Il 40% non ha rivelato il proprio stato sierologico ai familiari, la rivelazione viene taciuta principalmente per evitare loro sofferenza nel 57% dei casi. Infine circa il 40% lo ha comunicato agli amici più intimi, il 41% lo ha comunicato a pochi, mentre il 18% non lo ha detto a nessun amico. Il 74% delle Plhiv non ha dichiarato il proprio stato sierologico nel contesto lavorativo, mentre il 42% non lo ha dichiarato al partner occasionale.
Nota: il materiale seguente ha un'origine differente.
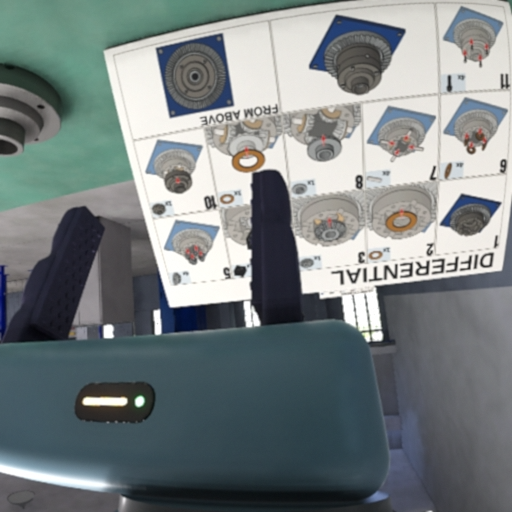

In particolare: nel 56% perché in ogni caso ha protetto i propri rapporti; nel 21% per paura che l’altro non avrebbe più voluto fare sesso mentre nel 16% per timori legati alla propria privacy.
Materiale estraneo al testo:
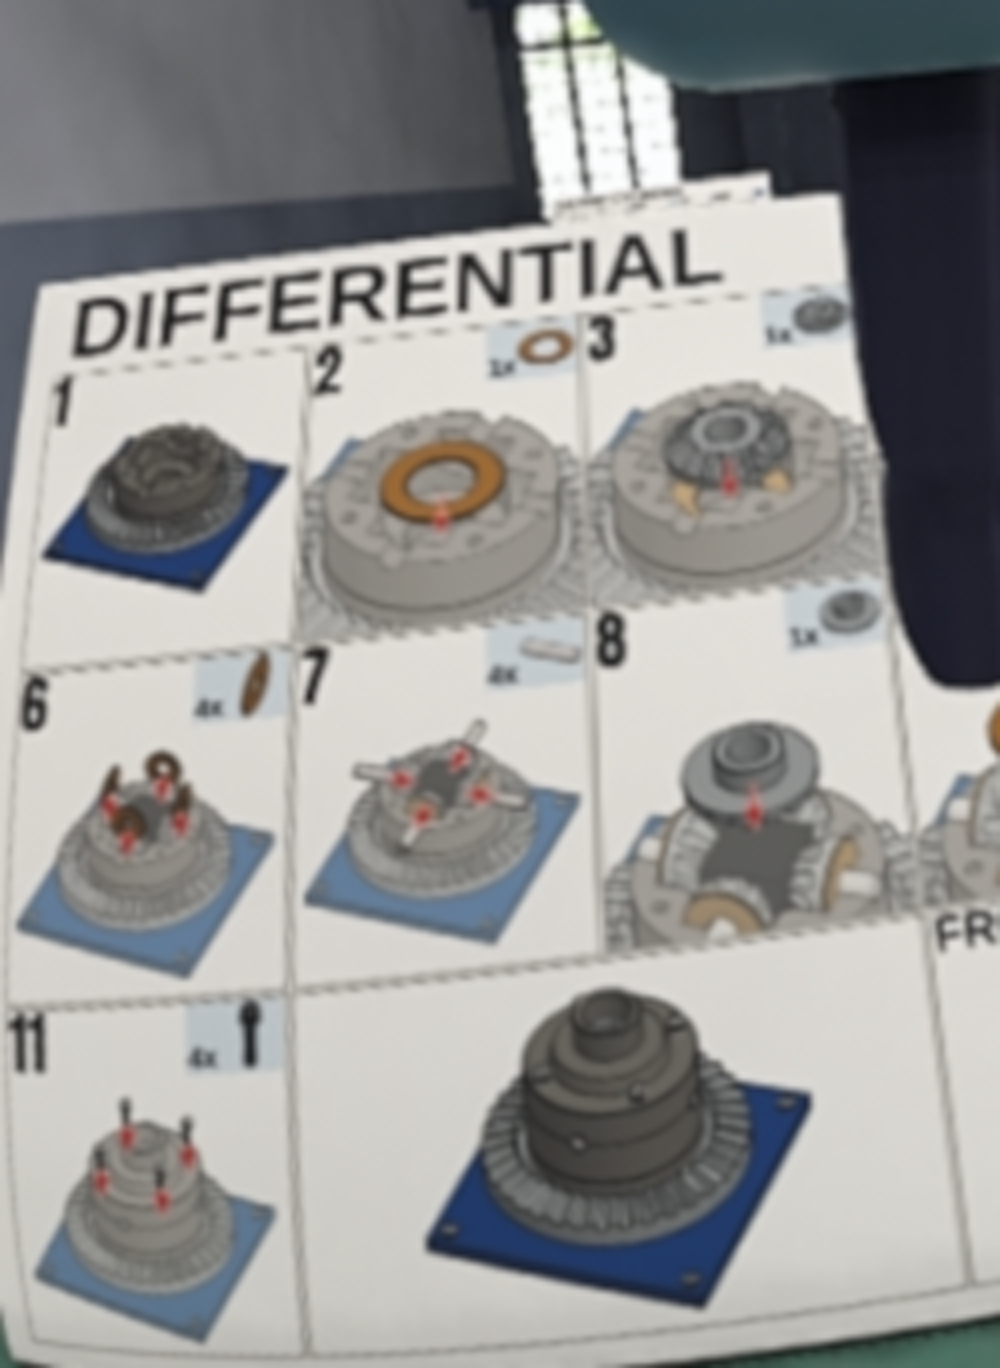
Un dato interessante che emerge dalla ricerca è quello relativo agli Msm (men having sex with men, uomini che fanno sesso con uomini), che dichiarano la propria positività all’Hiv con meno probabilità a familiari e colleghi, presumibilmente a causa del doppio stigma. Il rapporto con le associazioni e la conoscenza di altre persone con Hiv/Aids sembrano influire positivamente sul processo di svelamento e si associano a un minore stigma interiorizzato. Tali esperienze di vita possono favorire il processo di svelamento e ridurre lo stigma interiorizzato perché diminuiscono il senso di solitudine che molte persone con Hiv possono provare (sentirsi l’unico/a al mondo), aumentando le possibilità di svelarsi senza subire conseguenze negative. Consentono di sviluppare un senso di appartenenza/inclusione e di ampliare il proprio repertorio di strumenti utili a fronteggiare lo stigma. Lo svelamento, quindi, non solo ha il potenziale di cambiare gli atteggiamenti stigmatizzanti delle persone senza Hiv, ma può anche stimolare cambiamenti positivi nelle persone con HivAids.

Lo studio mostra un livello medio alto di stigma interiorizzato nelle persone che vivono con Hiv e bassi livelli di atteggiamenti stigmatizzanti nelle persone Hiv negative. Ciò potrebbe essere spiegato in due modi: 1) le persone con Hiv potrebbero sovrastimare i livelli di stigma nella loro comunità, oppure 2) il nostro campione potrebbe non essere rappresentativo della popolazione italiana, i cui atteggiamenti stigmatizzanti potrebbero essere superiori a quanto registrato dal nostro studio.